How Does Research In Suggest Diet Affects Behavior Among Prison Inmates?

How Does Research In Suggest Diet Affect Behavior Among Prison Inmates?

Research suggests that diet among prison inmates is linked with behavior. The evidence of this link comes from various sources, ranging from case reports to controlled clinical trials. Psychiatric symptoms and psychological disturbances are common among individuals who participate in restrictive diets, such as vegan diets and juice-based detox regimens.

It has been claimed that weight loss on a very low-calorie diet (vld) may result from voluntary food intake restrictions and loss of body mass due to the elimination or reduction of some foods or food constituents.

For example, fasting, including abstention from all fluids except water for extended periods, results in marked diuresis and considerable weight loss as lean tissue is catabolized along with fat stores.

Research suggests that specific changes in food intake can induce mental symptoms. For example, fasting causes carbohydrate cravings. Abstention from animal products results in the marked reduction or elimination of cholesterol intake, which is known to lower the seizure threshold and cause reversible dementia under certain conditions.

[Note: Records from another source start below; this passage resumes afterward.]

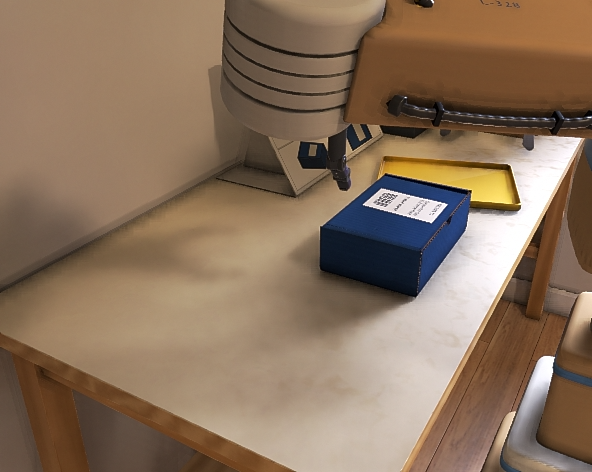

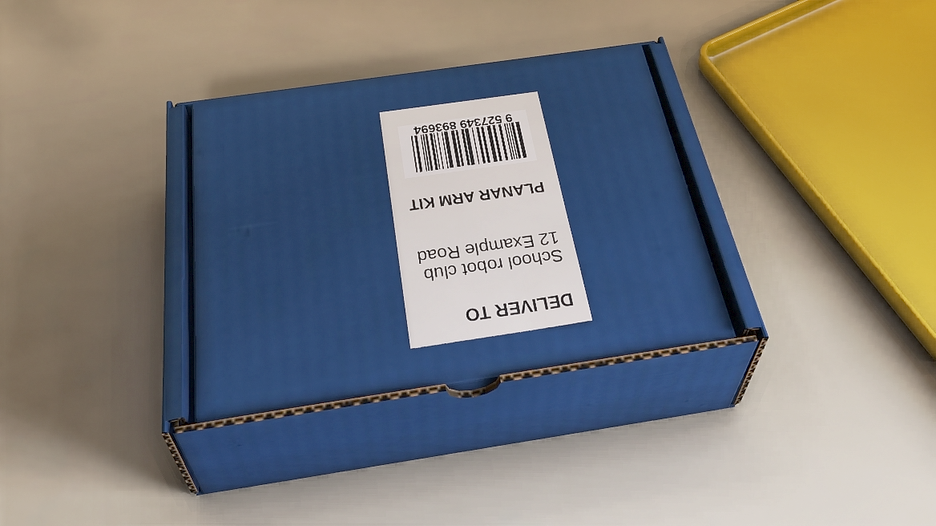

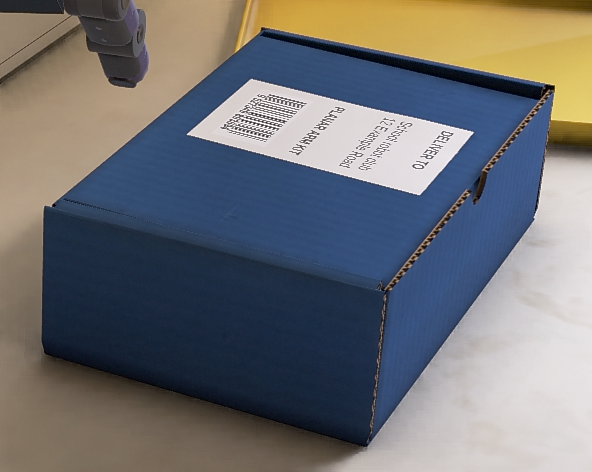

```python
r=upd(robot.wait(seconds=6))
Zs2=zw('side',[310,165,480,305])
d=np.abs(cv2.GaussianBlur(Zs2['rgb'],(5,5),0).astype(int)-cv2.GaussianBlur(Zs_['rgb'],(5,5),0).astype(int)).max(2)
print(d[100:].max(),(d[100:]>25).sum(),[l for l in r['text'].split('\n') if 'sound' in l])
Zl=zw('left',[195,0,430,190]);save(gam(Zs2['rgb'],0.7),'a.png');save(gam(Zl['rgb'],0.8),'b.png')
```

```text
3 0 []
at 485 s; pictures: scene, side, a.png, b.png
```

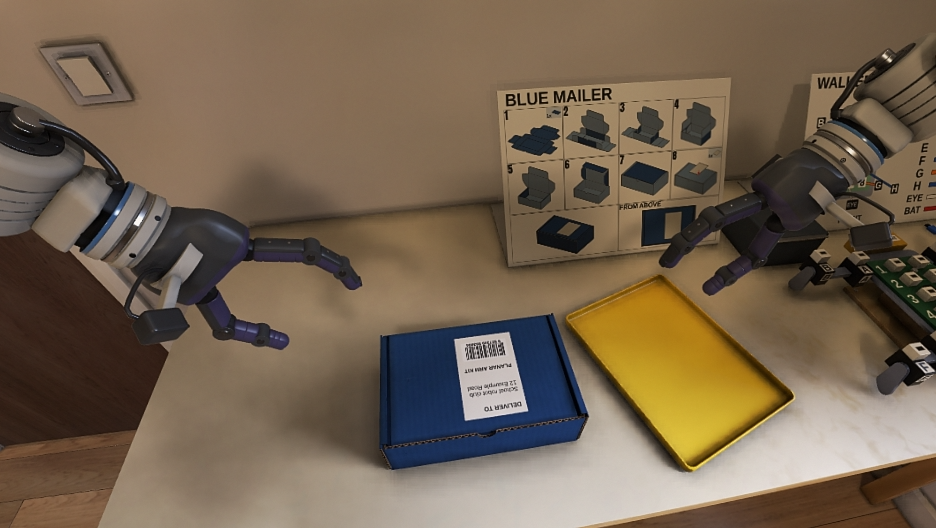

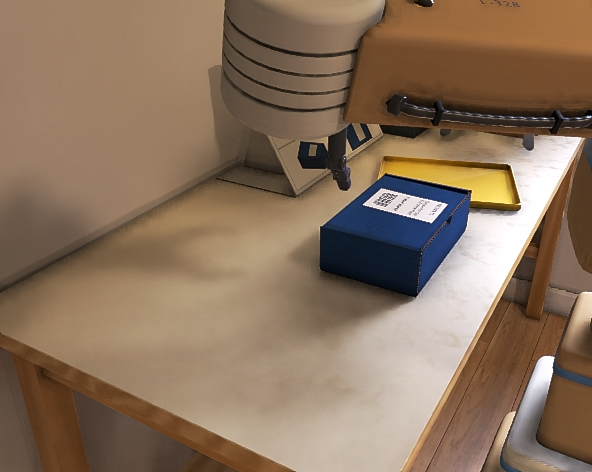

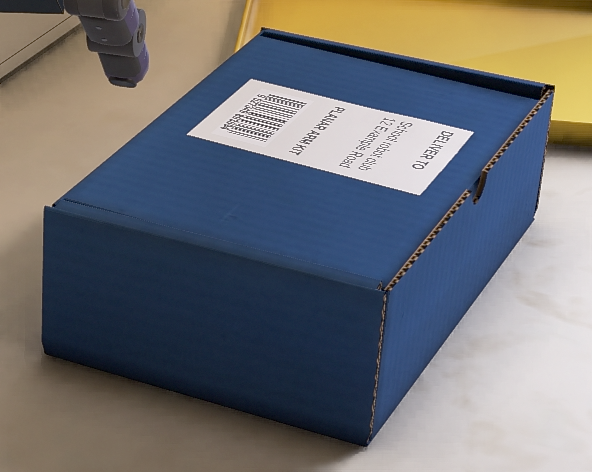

Attention-deficit hyperactivity disorder (ADHD) has been associated with lead exposure, but it may also be aggravated by dairy products containing milk protein casein. Autistic individuals have abnormalities of amino acid metabolism exacerbated by high-protein meals.

Which of the following may be linked to criminal or antisocial behavior:

a) broken homes

b) lead poisoning

c) child abuse

d) all of the above

b) lead poisoning:

Although it can affect everyone, children from lower-income and educational backgrounds are most likely exposed to high lead levels. This can cause long-term health problems and antisocial behavior in school-age children.

 The article lists one source as:

“Exposure to Lead Linked with Delinquent / Criminal Behavior” (Emsley et al., 2009). It is noted that, although research has been done on the effects of exposure to low levels of lead, most information relates to exposure at high levels.

Hence higher incidences for those exposed at higher levels seem likely – but there is no evidence for this. It is difficult for those exposed at lower levels to assess the effects, but it seems likely that they would fall between high and low exposure rates.

Studies focusing on inherited mental degeneration led to the development of criminology:

the beginning of criminology can be traced to the late 18th-century work of Jeremy Bentham and George Ellison. Bentham, a British philosopher and social reformer, is the founder of utilitarianism.

He argued that punishment should only be used to achieve an “overall increase” in happiness for all citizens – individuals who receive the sentence as well as those punished. Later, Georg leidson would draw on Bentham’s philosophy when he developed a positive criminology school of thought.

The lesson was concerned with preventing crime by addressing its underlying causes instead of simply punishing criminals after they committed crimes – which had been the standard approach.